Five paper sessions were organized:
Shape transformation and applications
A new technique for computing continuous transformations between star-shaped polyhedral objects was presented. The paper described how to smoothly fuse two moving polyhedra whilst preserving the volume of the sum of the components using a radial projection technique. Philippe Limantour from Medialab, France, described a new approach to facial animation involving the real-time mapping of parameters ininterpolating canonical expressions along a unit vector basis.
Demetri Terzopoulos talked about the synthesis and analysis of motion illustrated using the research conducted by the Visual Modelling group at the University of Toronto. Here, a unified theoretical and computational framework for computer graphics and vision is being developed. The approach is a physics-based. A fundamental goal of this research is to create ever more powerful techniques for the synthesis and analysis of motion.

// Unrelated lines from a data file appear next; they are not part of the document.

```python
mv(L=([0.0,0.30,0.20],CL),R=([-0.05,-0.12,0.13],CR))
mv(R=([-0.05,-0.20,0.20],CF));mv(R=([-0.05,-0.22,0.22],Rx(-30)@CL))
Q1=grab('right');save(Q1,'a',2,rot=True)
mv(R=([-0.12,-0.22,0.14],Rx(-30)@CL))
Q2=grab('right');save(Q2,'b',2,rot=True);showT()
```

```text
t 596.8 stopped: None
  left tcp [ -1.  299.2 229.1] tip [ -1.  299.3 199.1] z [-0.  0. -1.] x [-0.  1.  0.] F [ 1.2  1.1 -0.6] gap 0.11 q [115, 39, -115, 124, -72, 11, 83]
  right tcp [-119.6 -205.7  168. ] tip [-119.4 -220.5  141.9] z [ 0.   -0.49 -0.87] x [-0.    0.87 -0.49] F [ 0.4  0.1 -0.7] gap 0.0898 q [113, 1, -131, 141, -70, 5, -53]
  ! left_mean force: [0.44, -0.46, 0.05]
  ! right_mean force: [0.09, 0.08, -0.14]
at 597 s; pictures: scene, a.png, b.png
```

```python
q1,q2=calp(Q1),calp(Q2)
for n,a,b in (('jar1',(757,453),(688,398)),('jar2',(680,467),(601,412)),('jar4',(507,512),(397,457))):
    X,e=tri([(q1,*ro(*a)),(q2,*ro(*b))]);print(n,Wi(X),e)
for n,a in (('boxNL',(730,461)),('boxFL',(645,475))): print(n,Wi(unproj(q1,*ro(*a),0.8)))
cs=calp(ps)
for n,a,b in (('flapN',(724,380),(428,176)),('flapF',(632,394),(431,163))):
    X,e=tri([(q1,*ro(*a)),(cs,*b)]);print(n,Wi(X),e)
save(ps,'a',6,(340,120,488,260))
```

Animation of deformable objects
Two papers described the use of implicit surfaces to embed physical models in order to deal with deformation. The first paper, dealing with character animation, attempted to incorporate within the implicit surface technique traditional animation principles, such as squash and stretch, follow through and exaggeration.
In the second paper, Jason Harrison and David Forsey (INRIA) formulate a geometric approach for controlling a collision response kinematically by moving points on a multi-resolution representation of the object surface toward goal points. The elastic material is defined by an implicit formulation over a discrete inelastic layer and this is well suited for automatic collision and response.
Motion control
Stéphane Donikian from INRIA presented a real-time, hierarchical and multi-agent system which integrates the different approaches to behavioural animation. A real-time driving simulation example, was used to validate his concepts.
In the same way, Joseph Kearney from the University of Wisconsin and Iowa presented his system for controlling the behaviour of complex mechanisms in simulation. It is based on hierarchies of communication and concurrent asynchronous state machines.
The four remaining papers were devoted to the motion control of articulated figures.
Physical phenomenon and visualisation
C.H. Perry from the MIT Media Laboratory, USA proposed a technique for fire synthesis which combines a flame model with a fire-speading model. There are parameters for explicitly controlling wind, gravity and the flammability of the material being burned.
Miguel Aguas from IST, Portugal, presented a method for visualising hierarchical environments at interactive frame rates. The technology is based on a predictive physical algorithm within the polygon structure of the model.
Partical systems
During this last session ACROE presented some results based on their particle-based modelling technique. Their first paper developed the modelling, simulation and the visualization of granular materials in order to produce such complex phenomena. Examples include the construction of a pile from independent particles, avalanches and the phenomenon of internal collapse. Their second paper described an application of their approach to the simulation of a clockwork mechanism, which reproduces the measure of time and the sequencing of events. A presentation of a parallel implementation of a dynamic system of particles closed the session.
Future plans
The 6th Eurographics Workshop on Animation and Simulation is scheduled to take place around August/September `95 in Maastricht, The Netherlands. The special theme is the simulation and animation of autonomous and living systems. The aim is to illustrate the valuable synergy of animation and artificial life.